I got a call from someone who said he was Jack Cassin's lawyer, telling me that linking to the image was a copyright violation. That's nonsense - the copyright law permits us to link or put the image in our own server and display it on this site, and it isn't even clear that we'd be required to acknowledge the source. On the other hand, it didn't seem worth arguing about, so I removed the link.
Back to Michael's objective. I believe he wanted folks to look at the two kilims with dyes, particularly dye saturation, in mind, as an educational exercise. So, with that in mind, that's my suggestion for these two kilims (or any others that anyone want to add - this, I hope, is just for starters).
It looks to me as though kilim 9 has had one half restored, and just comparing the colors on the upper and lower halves may be instructive. I see the colors in kilim 8 as more saturated, by and large, than those even in what I suspect is the restored half of number 9.
PS (note added after originally posting message): Richard raised the question of the sizes of the two kilims. Number 8, which is obviously about the original full length and half the original full width, is 360 x 157 cm. Number 9, which is the original full width but shown with only part of the original length is 411 x 152 cm. I assume that the 411 cm length includes the part not seen in the photo, but I don't actually know whether it does or not. Nor do I know whether the 411 cm included both ends or if some of the original length has been lost. In its original form, number 8 would have been about twice the width and shorter by some unknown amount when compared with number 9.
Well this number 17 told me a sort of dragqueen story anyway. To much perfect damage.
Nr. 8 seems to have had some moth-dinners.
Looks as if it was in stock far to long. Hope they found the dealer also. The desing doesn't look archaic, (archaic! What am i saying!) to me, but I'm waiting to get spancked because I said this.

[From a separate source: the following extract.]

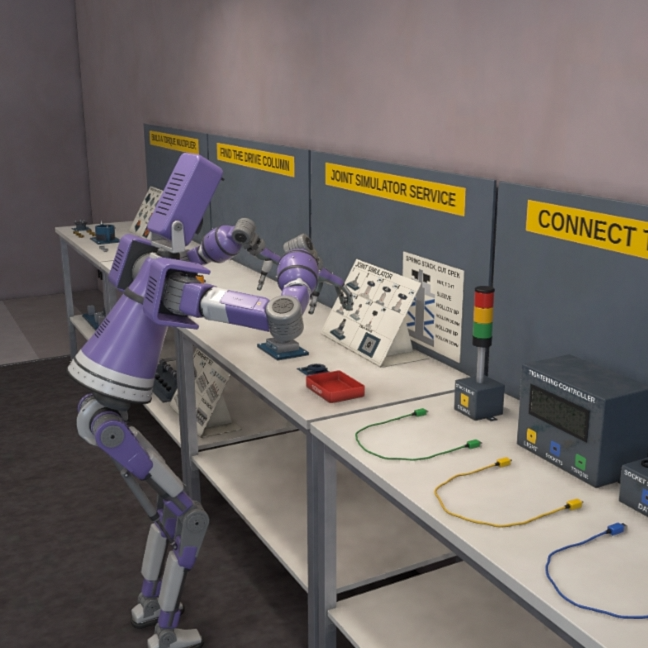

Nr. 9 Has had some problems with agressive dyes.
Strange, because the weavers knew they could easely use dark goathair. No goats around in Anatolia?
Never the less, I think the upper part of nr 9 has more originality. Low profile beauty. The lower part has been made by some colour blinds. Way to heavy, and again, I'm waiting for my spancking.
Outch Outch Outch
(My head looks like my bottom)
When I look into both pieces , the first look goes into the colour quality. However , as the internet can not provide good jugment of the individual colours we can only speak about their relationships.
The quality of an individual colour in a Kilim by the way , is very very important. By quality I do not only mean dye saturation (which M.Bischof has rightly developed) but also the specific tone -or musical pitch- of the colour. From internet pictures we can not see this.
What we can than look at is how different colours develop in each kilim and what is their relationship or their individual rhytms.
Both kilims have similar colour composition - coloured fields surrounded by a border. However, I like better no 8's primary colour rhytm. The fields are separated by a bigger colour contrast (greeen-red-blue) while in no 9 , the colour of the designs on the field (hooked medallions) interferes with the primary field. The size of the coloured areas of the hooks is about the same as the spaces that surround them .
A similar composition is found on KILIm 1 in M.Bischof"s salon posting , but there, the composition is much clearer than these both kilims.
Also the rhytms of different colour areas are more differentiated on no8. The colour changes on the dark border and the white-intermediate border are very joyful without starting to be crowded.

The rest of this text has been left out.